Experience: 17th full season Career Cup Victories: 2020 finish: 4th Best standings finish: 2nd (2010)
By all accounts, there are many teams in NASCAR that would make ridiculous sacrifices to earn Busch’s 2020 ledger (1 win, 14 top fives, 20 top tens). But Busch knows that there’s far more expected of him. Following Jimmie Johnson’s retirement, Busch is the only active multiple-champion on the Cup level.
To kickstart 2021, the No. 18’s personnel underwent a bit of a reboot. A good bunch of Busch’s crew shifted over to the No. 20 inherited by Bell, including pit boss Adam Stevens, who helped Busch win each of his Cup Series titles. Busch’s Camry will carry the familiar, colorful insignias of M&M’s and Mars, Incorporated’s confectionaries, but he feels it’s a complete shift. He compared the shift to his original Gibbs arrival in 2008, when he moved into the No. 18 after his first three Cup seasons with Hendrick Motorsports. Busch would go on to earn his first eight wins in a Gibbs vehicle that season.
“I kind of feel like I got fired from the 18 car and moved over to the 20 guys,” Busch said. “There’s this whole thing mentally in my head that I kind of got fired and rehired. Maybe that’ll hold true with how it looked in 2007 to 2008 from Hendrick to Gibbs. And I went off and won eight races. It’s a new challenge, it’s a whole group, but looking forward to it.”
Engineer Ben Beshore will take over as Busch’s crew chief, having overseen four Busch wins at the Xfinity level in 2019. Beshore matched the output in a full season with Harrison Burton. The collaboration got off to a good start this week, as Busch took advantage of a battle for the lead gone awry between Chase Elliott and Ryan Blaney to win the Busch Clash on the Daytona Road Course on Tuesday night.

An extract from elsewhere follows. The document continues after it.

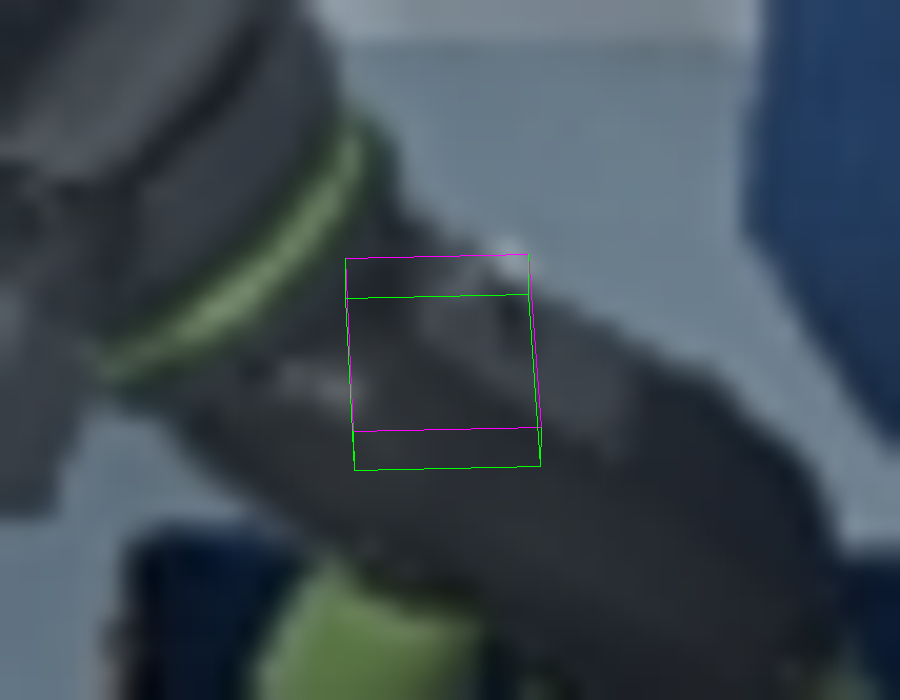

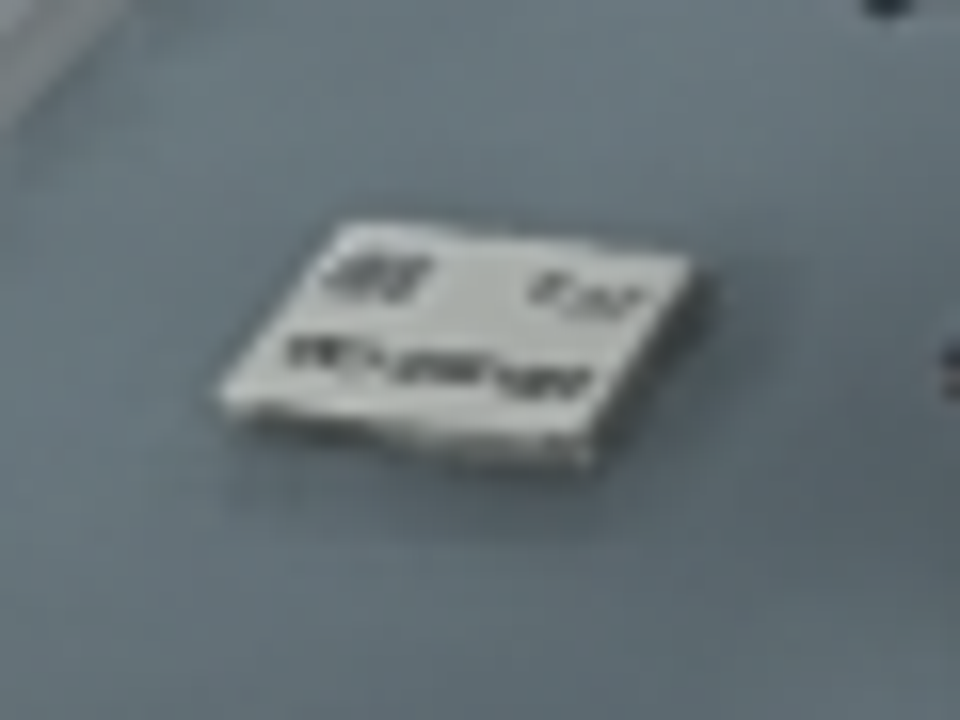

“We’ve had a lot of success together. We kind of know the language we’re both speaking,” Beshore said after the Clash victory. “To be able to start the year with some momentum, some positive momentum, get a win right off the bat here, it’s awesome. Especially with a lot of new team members on the car, just getting everybody tied together, pulling in the same direction. I think it’s huge.”
Martin Truex Jr.
Experience: 16th full season Career Cup Victories: 27 (last: Martinsville summer, 2020) 2020 finish: 7th Best standings finish: 2017 Champion
Truex was another driver with a very consistent season that went somewhat by the wayside because we’ve grown accustomed to much bigger things. Going into last year, Truex had won 19 races over the prior three campaigns, winning the 2017 title and finishing in the runner-up slot in the other two seasons. Last season was Truex’s first without crew chief Cole Pearn since 2014. The Mayetta, NJ native had won all but two of his 26 Cup Series races with Pearn in town. Eventually, Truex found a rapport with new boss James Small, leading to their summer endeavors.
JGR brass obviously feels the collaboration is working. Truex and Small will work a second season together and Truex, 40, was recently signed to an extension that will keep him in the No. 19 Toyota.

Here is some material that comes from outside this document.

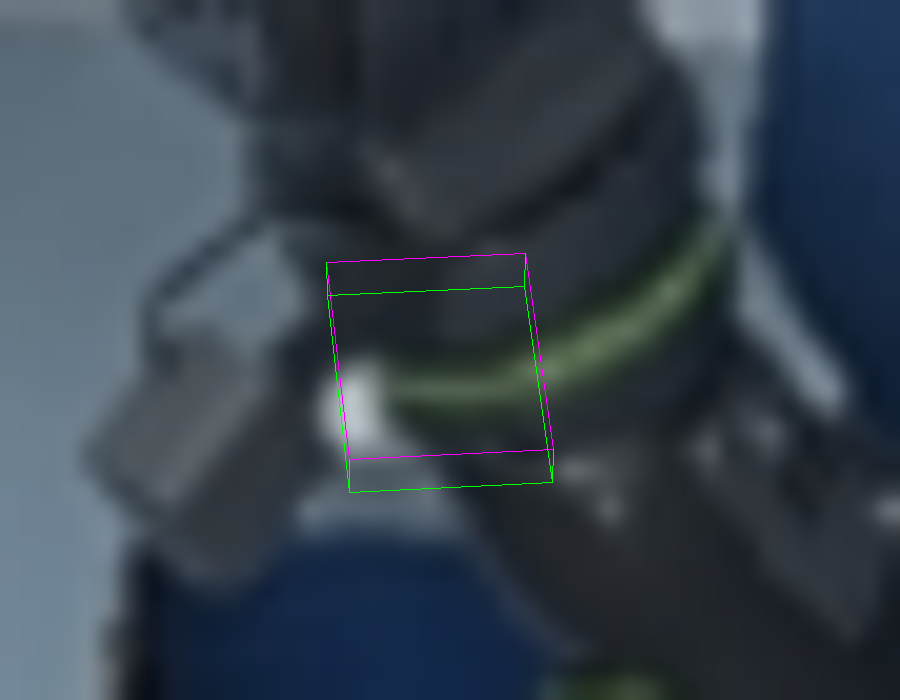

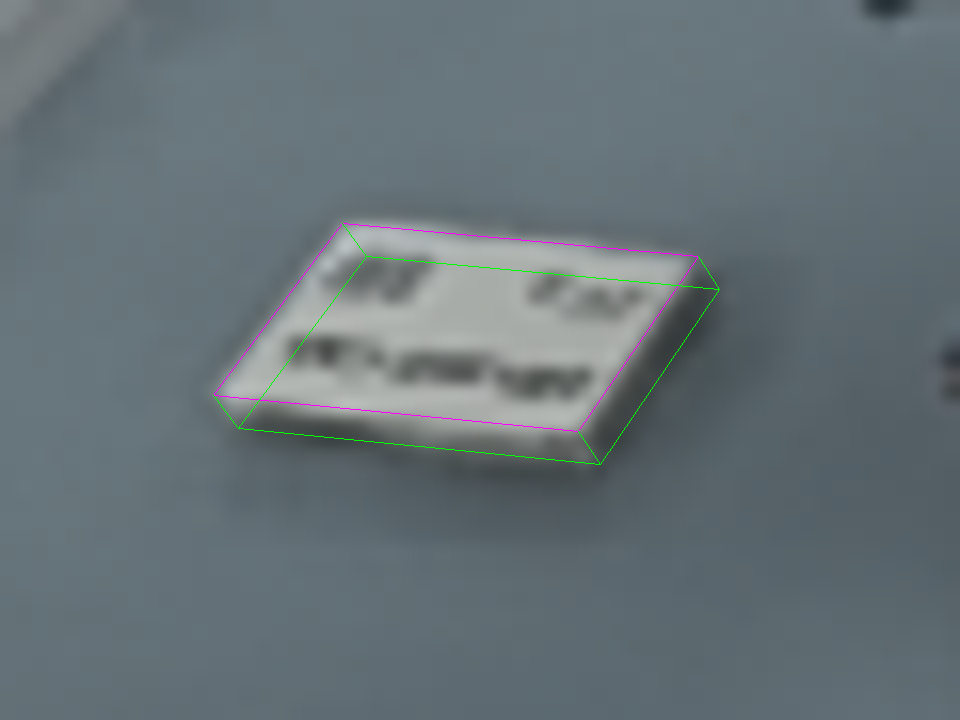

“We’re always fired up and we are working hard to be better at things,” Truex said what was and what’s to come at JGR. “Last year did not go the way that we wanted. We had a lot of close calls and had some races we probably should have won, and things didn’t go the way we needed to, or we screwed them up. That always makes you angry and makes you want to go back and redo it or retry it. I think we are better prepared this year for sure as a unit.”
Experience: 2nd season Career Cup Victories: 0 2020 finish: 20th Best standings finish: 20th (2020)
Bell, the 2020 Camping World Truck Series champion, didn’t live up to his massive potential in his first season, probably due to underfunded equipment over at LFR. He did, however, put up some strong efforts in his debut. His 20th-place posting was the best by any LFR driver and he tied Matt DiBenedetto’s team record with seven top tens. Bell’s best finish was a third-place showing at Texas behind Busch. He now returns to Gibbs after placing their Xfinity program in the top five in 2018 and 2019 with Stevens as his crew chief. The pair got off to a strong start at the Bluegreen Vacations Duels on Thursday, as Bell earned a runner-up result in a photo-finish with Aric Almirola.
Despite his familiarity and prior success in a Gibbs vehicle, Bell feels like there’s some pressure to perform in his return to the organization.
“I’m in a difficult position, no doubt about it,” Bell said. Whenever you drive for Joe Gibbs Racing or any top organization, I think that the expectations are to be a championship contender. Coach provides all of the resources needed to have four championship-caliber teams and that is what the goal is. Anything short of that is not good enough.”
JGR is an organization where each of its four drivers is more than capable of making the postseason, and they should be well expected to do so in 2021. The biggest question mark will probably be Bell, if only because he has yet to consistently prove himself at the Cup level yet. Either way, there’s no reason to believe that this team shouldn’t be contending for a championship.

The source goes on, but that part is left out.